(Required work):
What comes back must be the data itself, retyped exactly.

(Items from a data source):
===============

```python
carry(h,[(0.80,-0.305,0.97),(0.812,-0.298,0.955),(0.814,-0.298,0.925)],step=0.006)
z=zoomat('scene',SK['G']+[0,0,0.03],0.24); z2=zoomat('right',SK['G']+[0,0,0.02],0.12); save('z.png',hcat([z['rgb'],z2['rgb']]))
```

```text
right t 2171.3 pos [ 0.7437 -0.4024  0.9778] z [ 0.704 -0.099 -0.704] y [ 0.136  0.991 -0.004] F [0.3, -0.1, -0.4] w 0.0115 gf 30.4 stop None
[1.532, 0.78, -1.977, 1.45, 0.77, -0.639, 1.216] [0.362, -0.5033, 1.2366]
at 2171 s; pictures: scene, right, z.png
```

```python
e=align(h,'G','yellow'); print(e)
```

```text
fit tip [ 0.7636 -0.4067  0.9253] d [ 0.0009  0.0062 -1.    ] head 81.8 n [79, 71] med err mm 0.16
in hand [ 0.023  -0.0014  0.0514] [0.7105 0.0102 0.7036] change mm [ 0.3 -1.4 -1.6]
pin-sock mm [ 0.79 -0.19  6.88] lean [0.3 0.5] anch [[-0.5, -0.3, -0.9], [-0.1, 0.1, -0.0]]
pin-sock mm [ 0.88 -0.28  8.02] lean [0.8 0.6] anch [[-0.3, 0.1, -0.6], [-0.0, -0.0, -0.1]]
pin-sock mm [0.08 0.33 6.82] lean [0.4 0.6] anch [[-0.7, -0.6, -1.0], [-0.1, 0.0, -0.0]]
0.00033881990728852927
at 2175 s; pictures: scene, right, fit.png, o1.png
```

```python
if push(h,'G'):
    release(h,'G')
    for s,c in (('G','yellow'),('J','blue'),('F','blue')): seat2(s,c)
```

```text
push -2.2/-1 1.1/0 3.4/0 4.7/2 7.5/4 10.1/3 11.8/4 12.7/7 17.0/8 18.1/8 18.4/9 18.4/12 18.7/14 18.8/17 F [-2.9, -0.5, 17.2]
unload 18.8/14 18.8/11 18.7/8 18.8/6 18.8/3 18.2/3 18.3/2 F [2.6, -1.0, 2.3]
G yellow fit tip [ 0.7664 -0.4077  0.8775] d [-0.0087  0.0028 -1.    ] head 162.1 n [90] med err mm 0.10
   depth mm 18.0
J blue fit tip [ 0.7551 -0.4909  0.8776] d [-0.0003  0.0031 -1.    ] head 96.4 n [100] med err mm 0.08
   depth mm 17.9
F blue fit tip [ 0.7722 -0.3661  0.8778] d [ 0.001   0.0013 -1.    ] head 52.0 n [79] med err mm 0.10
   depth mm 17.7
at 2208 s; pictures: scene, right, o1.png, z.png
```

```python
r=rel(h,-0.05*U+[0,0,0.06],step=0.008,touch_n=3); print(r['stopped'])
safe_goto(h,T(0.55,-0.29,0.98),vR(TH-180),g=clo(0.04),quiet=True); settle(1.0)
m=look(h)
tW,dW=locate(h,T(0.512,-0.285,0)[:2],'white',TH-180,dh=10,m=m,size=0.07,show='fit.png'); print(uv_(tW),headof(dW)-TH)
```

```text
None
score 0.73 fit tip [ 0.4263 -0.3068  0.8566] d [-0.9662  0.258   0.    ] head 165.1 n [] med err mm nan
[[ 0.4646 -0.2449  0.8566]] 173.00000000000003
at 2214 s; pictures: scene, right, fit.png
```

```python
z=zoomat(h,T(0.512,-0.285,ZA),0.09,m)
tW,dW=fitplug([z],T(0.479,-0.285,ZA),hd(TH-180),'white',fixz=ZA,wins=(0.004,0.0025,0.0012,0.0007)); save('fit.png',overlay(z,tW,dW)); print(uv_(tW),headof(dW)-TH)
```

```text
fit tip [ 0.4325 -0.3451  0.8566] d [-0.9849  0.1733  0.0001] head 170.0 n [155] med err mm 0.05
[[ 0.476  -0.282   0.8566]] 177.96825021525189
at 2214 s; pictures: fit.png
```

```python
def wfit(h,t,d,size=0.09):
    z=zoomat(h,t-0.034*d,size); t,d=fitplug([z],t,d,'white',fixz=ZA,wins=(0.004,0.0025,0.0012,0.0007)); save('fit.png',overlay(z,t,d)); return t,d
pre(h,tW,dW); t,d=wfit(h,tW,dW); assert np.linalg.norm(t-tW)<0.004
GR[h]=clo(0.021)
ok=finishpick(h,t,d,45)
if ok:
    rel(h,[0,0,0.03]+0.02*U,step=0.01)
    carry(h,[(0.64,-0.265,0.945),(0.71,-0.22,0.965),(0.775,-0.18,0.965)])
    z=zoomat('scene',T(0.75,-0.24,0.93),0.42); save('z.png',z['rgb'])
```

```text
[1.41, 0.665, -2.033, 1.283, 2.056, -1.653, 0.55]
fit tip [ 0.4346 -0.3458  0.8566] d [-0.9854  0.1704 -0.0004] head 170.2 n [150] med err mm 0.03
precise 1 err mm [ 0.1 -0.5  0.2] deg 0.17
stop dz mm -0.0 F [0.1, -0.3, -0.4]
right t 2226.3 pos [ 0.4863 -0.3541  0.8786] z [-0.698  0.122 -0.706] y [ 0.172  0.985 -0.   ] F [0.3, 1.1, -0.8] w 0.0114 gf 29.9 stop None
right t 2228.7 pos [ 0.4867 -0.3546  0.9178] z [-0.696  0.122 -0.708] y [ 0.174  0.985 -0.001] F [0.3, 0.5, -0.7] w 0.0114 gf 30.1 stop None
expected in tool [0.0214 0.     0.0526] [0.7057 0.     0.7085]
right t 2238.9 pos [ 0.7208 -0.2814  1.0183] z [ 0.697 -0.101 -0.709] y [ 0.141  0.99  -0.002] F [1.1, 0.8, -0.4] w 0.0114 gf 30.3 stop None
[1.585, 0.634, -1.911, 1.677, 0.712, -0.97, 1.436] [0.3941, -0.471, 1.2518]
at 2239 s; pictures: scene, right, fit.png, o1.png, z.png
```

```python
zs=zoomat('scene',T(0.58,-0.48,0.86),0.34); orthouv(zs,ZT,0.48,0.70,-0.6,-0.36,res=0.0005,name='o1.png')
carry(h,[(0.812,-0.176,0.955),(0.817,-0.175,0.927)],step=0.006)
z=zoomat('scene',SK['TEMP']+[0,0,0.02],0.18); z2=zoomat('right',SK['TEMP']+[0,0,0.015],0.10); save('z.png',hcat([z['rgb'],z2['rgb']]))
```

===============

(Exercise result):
```python
carry(h,[(0.80,-0.305,0.97),(0.812,-0.298,0.955),(0.814,-0.298,0.925)],step=0.006)
z=zoomat('scene',SK['G']+[0,0,0.03],0.24); z2=zoomat('right',SK['G']+[0,0,0.02],0.12); save('z.png',hcat([z['rgb'],z2['rgb']]))
```

```text
right t 2171.3 pos [ 0.7437 -0.4024  0.9778] z [ 0.704 -0.099 -0.704] y [ 0.136  0.991 -0.004] F [0.3, -0.1, -0.4] w 0.0115 gf 30.4 stop None
[1.532, 0.78, -1.977, 1.45, 0.77, -0.639, 1.216] [0.362, -0.5033, 1.2366]
at 2171 s; pictures: scene, right, z.png
```

```python
e=align(h,'G','yellow'); print(e)
```

```text
fit tip [ 0.7636 -0.4067  0.9253] d [ 0.0009  0.0062 -1.    ] head 81.8 n [79, 71] med err mm 0.16
in hand [ 0.023  -0.0014  0.0514] [0.7105 0.0102 0.7036] change mm [ 0.3 -1.4 -1.6]
pin-sock mm [ 0.79 -0.19  6.88] lean [0.3 0.5] anch [[-0.5, -0.3, -0.9], [-0.1, 0.1, -0.0]]
pin-sock mm [ 0.88 -0.28  8.02] lean [0.8 0.6] anch [[-0.3, 0.1, -0.6], [-0.0, -0.0, -0.1]]
pin-sock mm [0.08 0.33 6.82] lean [0.4 0.6] anch [[-0.7, -0.6, -1.0], [-0.1, 0.0, -0.0]]
0.00033881990728852927
at 2175 s; pictures: scene, right, fit.png, o1.png
```

```python
if push(h,'G'):
    release(h,'G')
    for s,c in (('G','yellow'),('J','blue'),('F','blue')): seat2(s,c)
```

```text
push -2.2/-1 1.1/0 3.4/0 4.7/2 7.5/4 10.1/3 11.8/4 12.7/7 17.0/8 18.1/8 18.4/9 18.4/12 18.7/14 18.8/17 F [-2.9, -0.5, 17.2]
unload 18.8/14 18.8/11 18.7/8 18.8/6 18.8/3 18.2/3 18.3/2 F [2.6, -1.0, 2.3]
G yellow fit tip [ 0.7664 -0.4077  0.8775] d [-0.0087  0.0028 -1.    ] head 162.1 n [90] med err mm 0.10
   depth mm 18.0
J blue fit tip [ 0.7551 -0.4909  0.8776] d [-0.0003  0.0031 -1.    ] head 96.4 n [100] med err mm 0.08
   depth mm 17.9
F blue fit tip [ 0.7722 -0.3661  0.8778] d [ 0.001   0.0013 -1.    ] head 52.0 n [79] med err mm 0.10
   depth mm 17.7
at 2208 s; pictures: scene, right, o1.png, z.png
```

```python
r=rel(h,-0.05*U+[0,0,0.06],step=0.008,touch_n=3); print(r['stopped'])
safe_goto(h,T(0.55,-0.29,0.98),vR(TH-180),g=clo(0.04),quiet=True); settle(1.0)
m=look(h)
tW,dW=locate(h,T(0.512,-0.285,0)[:2],'white',TH-180,dh=10,m=m,size=0.07,show='fit.png'); print(uv_(tW),headof(dW)-TH)
```

```text
None
score 0.73 fit tip [ 0.4263 -0.3068  0.8566] d [-0.9662  0.258   0.    ] head 165.1 n [] med err mm nan
[[ 0.4646 -0.2449  0.8566]] 173.00000000000003
at 2214 s; pictures: scene, right, fit.png
```

```python
z=zoomat(h,T(0.512,-0.285,ZA),0.09,m)
tW,dW=fitplug([z],T(0.479,-0.285,ZA),hd(TH-180),'white',fixz=ZA,wins=(0.004,0.0025,0.0012,0.0007)); save('fit.png',overlay(z,tW,dW)); print(uv_(tW),headof(dW)-TH)
```

```text
fit tip [ 0.4325 -0.3451  0.8566] d [-0.9849  0.1733  0.0001] head 170.0 n [155] med err mm 0.05
[[ 0.476  -0.282   0.8566]] 177.96825021525189
at 2214 s; pictures: fit.png
```

```python
def wfit(h,t,d,size=0.09):
    z=zoomat(h,t-0.034*d,size); t,d=fitplug([z],t,d,'white',fixz=ZA,wins=(0.004,0.0025,0.0012,0.0007)); save('fit.png',overlay(z,t,d)); return t,d
pre(h,tW,dW); t,d=wfit(h,tW,dW); assert np.linalg.norm(t-tW)<0.004
GR[h]=clo(0.021)
ok=finishpick(h,t,d,45)
if ok:
    rel(h,[0,0,0.03]+0.02*U,step=0.01)
    carry(h,[(0.64,-0.265,0.945),(0.71,-0.22,0.965),(0.775,-0.18,0.965)])
    z=zoomat('scene',T(0.75,-0.24,0.93),0.42); save('z.png',z['rgb'])
```

```text
[1.41, 0.665, -2.033, 1.283, 2.056, -1.653, 0.55]
fit tip [ 0.4346 -0.3458  0.8566] d [-0.9854  0.1704 -0.0004] head 170.2 n [150] med err mm 0.03
precise 1 err mm [ 0.1 -0.5  0.2] deg 0.17
stop dz mm -0.0 F [0.1, -0.3, -0.4]
right t 2226.3 pos [ 0.4863 -0.3541  0.8786] z [-0.698  0.122 -0.706] y [ 0.172  0.985 -0.   ] F [0.3, 1.1, -0.8] w 0.0114 gf 29.9 stop None
right t 2228.7 pos [ 0.4867 -0.3546  0.9178] z [-0.696  0.122 -0.708] y [ 0.174  0.985 -0.001] F [0.3, 0.5, -0.7] w 0.0114 gf 30.1 stop None
expected in tool [0.0214 0.     0.0526] [0.7057 0.     0.7085]
right t 2238.9 pos [ 0.7208 -0.2814  1.0183] z [ 0.697 -0.101 -0.709] y [ 0.141  0.99  -0.002] F [1.1, 0.8, -0.4] w 0.0114 gf 30.3 stop None
[1.585, 0.634, -1.911, 1.677, 0.712, -0.97, 1.436] [0.3941, -0.471, 1.2518]
at 2239 s; pictures: scene, right, fit.png, o1.png, z.png
```

```python
zs=zoomat('scene',T(0.58,-0.48,0.86),0.34); orthouv(zs,ZT,0.48,0.70,-0.6,-0.36,res=0.0005,name='o1.png')
carry(h,[(0.812,-0.176,0.955),(0.817,-0.175,0.927)],step=0.006)
z=zoomat('scene',SK['TEMP']+[0,0,0.02],0.18); z2=zoomat('right',SK['TEMP']+[0,0,0.015],0.10); save('z.png',hcat([z['rgb'],z2['rgb']]))
```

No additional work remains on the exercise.